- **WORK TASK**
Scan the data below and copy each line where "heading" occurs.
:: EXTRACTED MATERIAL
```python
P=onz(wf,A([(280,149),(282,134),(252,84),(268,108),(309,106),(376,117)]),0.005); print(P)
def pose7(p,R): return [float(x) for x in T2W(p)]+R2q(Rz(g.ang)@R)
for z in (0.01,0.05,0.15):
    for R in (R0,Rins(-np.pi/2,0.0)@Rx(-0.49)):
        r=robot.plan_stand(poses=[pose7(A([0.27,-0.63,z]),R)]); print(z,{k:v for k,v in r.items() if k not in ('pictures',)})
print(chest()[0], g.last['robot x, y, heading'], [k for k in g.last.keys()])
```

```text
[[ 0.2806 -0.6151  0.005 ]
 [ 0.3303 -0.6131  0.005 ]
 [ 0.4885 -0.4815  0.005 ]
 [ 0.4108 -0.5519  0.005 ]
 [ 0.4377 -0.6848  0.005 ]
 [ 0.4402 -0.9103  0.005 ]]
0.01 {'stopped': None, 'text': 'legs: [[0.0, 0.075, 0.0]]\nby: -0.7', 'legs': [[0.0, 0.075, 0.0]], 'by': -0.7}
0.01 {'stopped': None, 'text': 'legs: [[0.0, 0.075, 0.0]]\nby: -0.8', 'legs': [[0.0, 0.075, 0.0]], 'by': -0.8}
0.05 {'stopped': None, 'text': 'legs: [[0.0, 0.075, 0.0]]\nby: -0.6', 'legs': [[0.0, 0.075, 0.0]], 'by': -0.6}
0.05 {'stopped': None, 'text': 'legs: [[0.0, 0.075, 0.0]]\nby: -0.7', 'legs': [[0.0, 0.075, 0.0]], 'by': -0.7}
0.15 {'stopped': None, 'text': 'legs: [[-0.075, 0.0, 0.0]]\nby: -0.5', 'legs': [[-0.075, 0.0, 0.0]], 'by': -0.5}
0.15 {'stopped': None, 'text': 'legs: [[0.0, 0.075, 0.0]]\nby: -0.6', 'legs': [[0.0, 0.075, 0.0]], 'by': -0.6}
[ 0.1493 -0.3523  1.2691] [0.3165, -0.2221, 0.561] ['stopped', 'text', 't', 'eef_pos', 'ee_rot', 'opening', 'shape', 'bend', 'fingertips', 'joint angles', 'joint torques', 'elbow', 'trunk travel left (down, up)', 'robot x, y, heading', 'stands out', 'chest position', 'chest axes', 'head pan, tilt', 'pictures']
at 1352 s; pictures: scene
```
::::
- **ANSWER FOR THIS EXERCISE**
print(chest()[0], g.last['robot x, y, heading'], [k for k in g.last.keys()])
[ 0.1493 -0.3523  1.2691] [0.3165, -0.2221, 0.561] ['stopped', 'text', 't', 'eef_pos', 'ee_rot', 'opening', 'shape', 'bend', 'fingertips', 'joint angles', 'joint torques', 'elbow', 'trunk travel left (down, up)', 'robot x, y, heading', 'stands out', 'chest position', 'chest axes', 'head pan, tilt', 'pictures']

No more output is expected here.